|   Interviews

Sept 2017 - Pavel Toropov (UK) Course Director

Pavel Toropov (UK) is a 3 times GlobalLimits course director (he was also a team member in another 2 races). Pavel lives in China, he speaks several languages, is an accomplished trail runner, holds a PhD in biology, and is also a free-lance journalist and writer. Here he talks about his most recent experience being the course director in the inaugural GlobalLimits Albania – The Hidden Treasure.

1. Can you tell us about yourself?

I am from Wimbledon in London, but have been living in China for almost 10 years. I work for a Chinese company which organises running events\ and also works in inbound and outbound tourism. Its a fun but hard job - I am the only foreigner and I work on Chinese terms and everything is in Chinese. On the plus side, I have really learned about how Chinese society works. I also travel all over China and a lot abroad - this year I went to Norway, the North Pole, France, Kazakhstan and will soon be going to South Africa and to the South Pole. The polar trips are as a guide, but taking a Chinese tour group abroad alone is far harder than running any ultramarathon! Unfortunately, with all the traveling I don't get much of a chance to train and run, and race like I used to.

2. What’s the most difficult part marking the course in Albania?

The difficulty was road access for vehicles and the horrendous quality of the secondary roads - good for running, but a torture in a 4x4. Luckily we had a great course marking team - Nathan Montague from the UK, a great runner, anda fantastic local team - Adri, Chimi and Ilir.  We had a great time together.

3. How safe is it to run in Albania?

Very safe - the local people are incredibly welcoming and friendly, but you must respect local customs, especially in the interior - the people in the villages are conservative and traditional and very proud.

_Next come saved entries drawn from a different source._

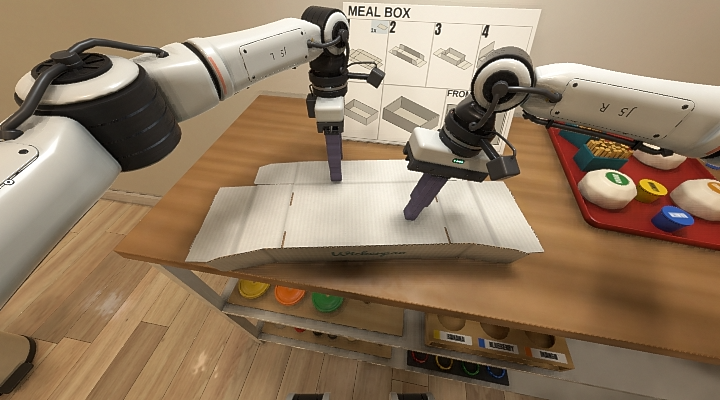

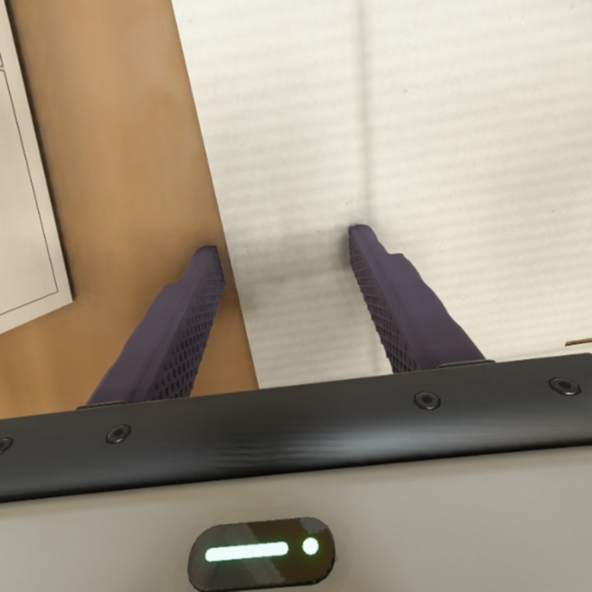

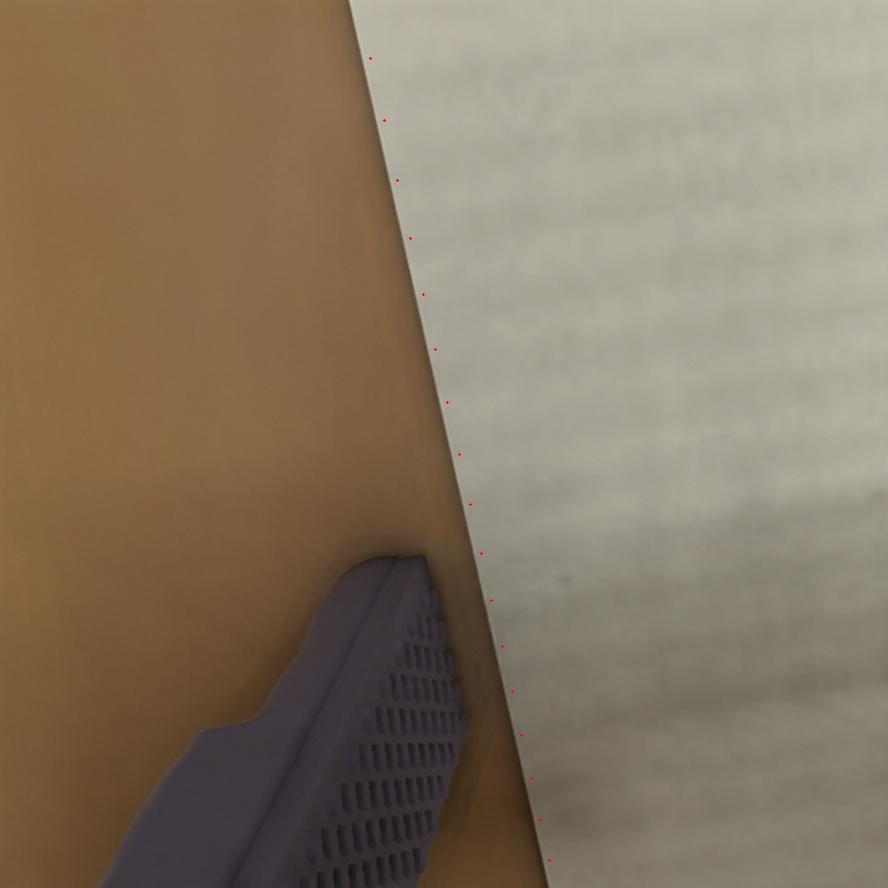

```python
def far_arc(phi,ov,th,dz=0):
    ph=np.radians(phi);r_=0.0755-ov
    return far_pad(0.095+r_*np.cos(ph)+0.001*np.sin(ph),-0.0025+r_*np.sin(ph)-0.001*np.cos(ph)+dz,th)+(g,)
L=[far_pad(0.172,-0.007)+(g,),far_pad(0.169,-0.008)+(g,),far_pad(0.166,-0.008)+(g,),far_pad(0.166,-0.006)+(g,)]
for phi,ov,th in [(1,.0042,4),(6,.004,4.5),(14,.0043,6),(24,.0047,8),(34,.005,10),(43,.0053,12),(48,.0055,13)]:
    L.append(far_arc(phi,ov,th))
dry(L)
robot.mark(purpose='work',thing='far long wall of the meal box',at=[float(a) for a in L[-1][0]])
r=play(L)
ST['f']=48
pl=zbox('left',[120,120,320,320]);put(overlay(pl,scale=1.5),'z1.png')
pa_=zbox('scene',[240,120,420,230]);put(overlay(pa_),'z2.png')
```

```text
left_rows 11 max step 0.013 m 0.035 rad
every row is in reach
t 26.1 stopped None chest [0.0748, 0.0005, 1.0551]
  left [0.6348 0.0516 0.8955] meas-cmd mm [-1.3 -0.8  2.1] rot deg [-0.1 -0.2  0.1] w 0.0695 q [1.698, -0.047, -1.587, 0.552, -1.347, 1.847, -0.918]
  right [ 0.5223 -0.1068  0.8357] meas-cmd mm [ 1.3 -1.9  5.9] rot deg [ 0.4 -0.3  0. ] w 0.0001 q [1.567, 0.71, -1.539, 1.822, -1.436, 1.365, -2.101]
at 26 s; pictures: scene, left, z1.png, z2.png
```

You must be aware of your actions and be respectful. Albania and Albanians get bad reputation in the press, I admit that I also fell for that, but I discovered very friendly, charming people who loved receiving visitors and the country itself is amazing.

4. Any advice for future participants in the race?

This was the best race I worked on - the country is incredible and has a huge amount to offer to a visitor. After the race - stay on and travel and see more of Albania and its people. As to the race itself - don't worry about safety issues. Oh - bring strong gaiters that will protect your shoes from thorns - one section has some really annoying prickly plants.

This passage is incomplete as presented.